There has been some thought-provoking material published at the Natural News.com site about the ill-effects of chemotherapy on cancer treatment, that this does not get to the root of the cancer problem, but in the case of breast cancer, and maybe other cancers, may spread it:
  https://www.naturalnews.com/2017-07-10-chemotherapy-found-to-spread-cancer-throughout-the-body-warn-scientists.html
  https://www.naturalnews.com/2018-07-18-health-basics-quiz-which-kills-more-americans-cancer-or-chemotherapy.html

“A new study published in the journal Science Translational Medicine earlier this month proved what we have been saying for decades; conventional cancer treatments cause more cancer. A team of scientists at New York’s Albert Einstein College of Medicine has found compelling evidence that chemotherapy is only a short-term solution. Eventually, the drugs will make you sick again, pushing patients towards a second round of expensive treatments. Clever money generating trick: Instead of helping patients to get rid of the disease, they temporarily put it on hold so they can take the dollars twice. The New York scientists explained that while shrinking the tumors, chemotherapy simultaneously opens new doorways for tumors to spread into the blood system, triggering more aggressive tumors which often result in death. The researchers believe toxic chemo drugs switch on repair mechanisms in the body that allow tumors to grow back faster. Furthermore, Dr. George Karagiannis, lead author of the study, and his team found that two common chemo drugs increased the number of “doorways” on blood vessels which allowed cancer cells to spread to other parts of the body. The team also discovered that chemotherapy increased the number of cancer cells circulating the body and lungs of mice.”
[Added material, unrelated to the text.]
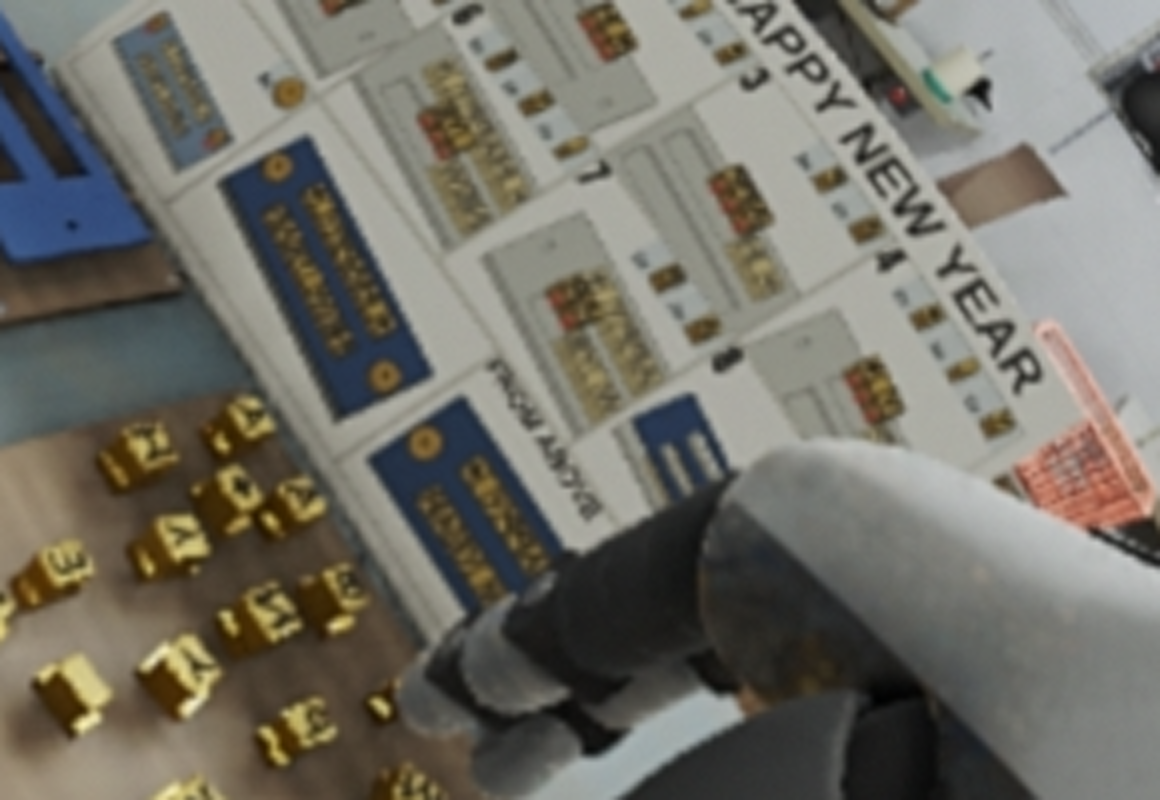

     The original paper is:
  http://stm.sciencemag.org/content/9/397/eaan0026.full
with this abstract:

“Breast cancer cells disseminate through TIE2/MENACalc/MENAINV-dependent cancer cell intravasation sites, called tumor microenvironment of metastasis (TMEM), which are clinically validated as prognostic markers of metastasis in breast cancer patients. Using fixed tissue and intravital imaging of a PyMT murine model and patient-derived xenografts, we show that chemotherapy increases the density and activity of TMEM sites and Mena expression and promotes distant metastasis. Moreover, in the residual breast cancers of patients treated with neoadjuvant paclitaxel after doxorubicin plus cyclophosphamide, TMEM score and its mechanistically connected MENAINV isoform expression pattern were both increased, suggesting that chemotherapy, despite decreasing tumor size, increases the risk of metastatic dissemination. Chemotherapy-induced TMEM activity and cancer cell dissemination were reversed by either administration of the TIE2 inhibitor rebastinib or knockdown of the MENAgene. Our results indicate that TMEM score increases and MENA isoform expression pattern changes with chemotherapy and can be used in predicting prometastatic changes in response to chemotherapy. Furthermore, inhibitors of TMEM function may improve clinical benefits of chemotherapy in the neoadjuvant setting or in metastatic disease.”

     In a nutshell, chemotherapy for breast cancer, may increase the entry of cancer cells into the vasculature, even after killing the initial cancer cells, thus enabling the cancer to spread.